En plus de ces déséquilibres sur le front de l’offre et de la demande, le secteur maritime mondial peinait à garder le rythme alors que son activité s’accélérait. La pénurie de conteneurs et de navires, ainsi que les contraintes de capacités dans les installations portuaires exercent des tensions sur le secteur. On connaît la suite : des ports congestionnés, des retards de livraison et des délais dix fois plus élevés que d’habitude. Et des événements comme le blocage du canal de Suez et les inondations en Colombie-Britannique ont aussi compliqué les choses.

Ce genre de conjoncture relance d’ordinaire le débat autour des principaux mécanismes de la mondialisation, souvent qualifiés par les termes de « relocalisation » ou de « relocalisation à l’échelle régionale ». Nous croyons que la quête d’un profit maximum dans une économie de marché fait de la mondialisation une nécessité à long terme, et le mouvement de la mondialisation ne devrait pas s’inverser, à moins de changements structurels majeurs aux paradigmes du commerce international.
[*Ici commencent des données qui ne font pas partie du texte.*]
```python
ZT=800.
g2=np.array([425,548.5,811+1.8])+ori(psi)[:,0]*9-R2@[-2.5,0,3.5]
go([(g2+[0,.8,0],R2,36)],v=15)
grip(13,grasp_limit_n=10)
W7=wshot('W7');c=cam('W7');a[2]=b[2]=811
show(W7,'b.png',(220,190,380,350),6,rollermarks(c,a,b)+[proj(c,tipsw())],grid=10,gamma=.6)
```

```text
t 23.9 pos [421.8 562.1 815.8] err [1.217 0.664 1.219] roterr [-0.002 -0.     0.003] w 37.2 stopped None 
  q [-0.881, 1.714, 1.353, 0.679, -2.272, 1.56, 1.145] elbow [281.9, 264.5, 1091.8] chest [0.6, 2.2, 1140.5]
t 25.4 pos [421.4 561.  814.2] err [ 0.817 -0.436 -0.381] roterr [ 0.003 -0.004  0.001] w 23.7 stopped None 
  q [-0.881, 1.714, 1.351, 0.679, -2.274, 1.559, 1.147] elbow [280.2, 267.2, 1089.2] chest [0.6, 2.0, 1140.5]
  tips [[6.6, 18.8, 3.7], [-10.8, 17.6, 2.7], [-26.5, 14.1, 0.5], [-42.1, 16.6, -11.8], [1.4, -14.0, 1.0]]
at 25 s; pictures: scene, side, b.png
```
Tant et aussi longtemps qu’il est profitable pour des entreprises d’opter pour des facteurs de production au plus bas coût, d’autres suivront dans cette voie. Par ailleurs, améliorer des structures de production complexes exige du temps, des ressources financières, et pourrait ne pas donner les meilleurs résultats. 

Bien que notre rôle ne soit pas de formuler des prévisions fondées des données épidémiologiques, nous estimons qu’avec l’assouplissement des restrictions, le retour des voyages, des événements sportifs et des sorties au pub, une partie des sommes que les consommateurs réservent pour des biens durables serviront à renouer avec ces expériences, ce qui atténuera les tensions sur la demande. De surcroît, les fermetures d’usines causées des éclosions étant moins nombreuses du côté des chaînes d’approvisionnement, les contraintes subies par l’offre devraient diminuer. 

Dans l’intervalle, nous nous attendons à des répercussions plus nuancées sur le commerce international, notamment une réévaluation des secteurs soi-disant stratégiques, auxquels s’ajouteront les fournitures médicales, l’infrastructure commerciale et les technologies industries d’une importance capitale. Les entreprises ont aussi un rôle à jouer. Elles opéreront la transition du « juste-à-temps » au « stocks-juste-au-cas-où » et exploreront de multiples sources de matériels qui augmenteront la résilience des chaînes d’approvisionnement. Les investissements dans les entrepôts et les technologies connexes contribueront aussi à dynamiser la croissance et la productivité.

Conclusion?

Les annonces de la fin de la mondialisation versent à nouveau dans l’exagération. À vrai dire, les bouleversements actuels inspireront la mise en place d’un nouveau type de gestion des chaînes d’approvisionnement, qui se démarquera par une productivité accrue et une plus grande résilience.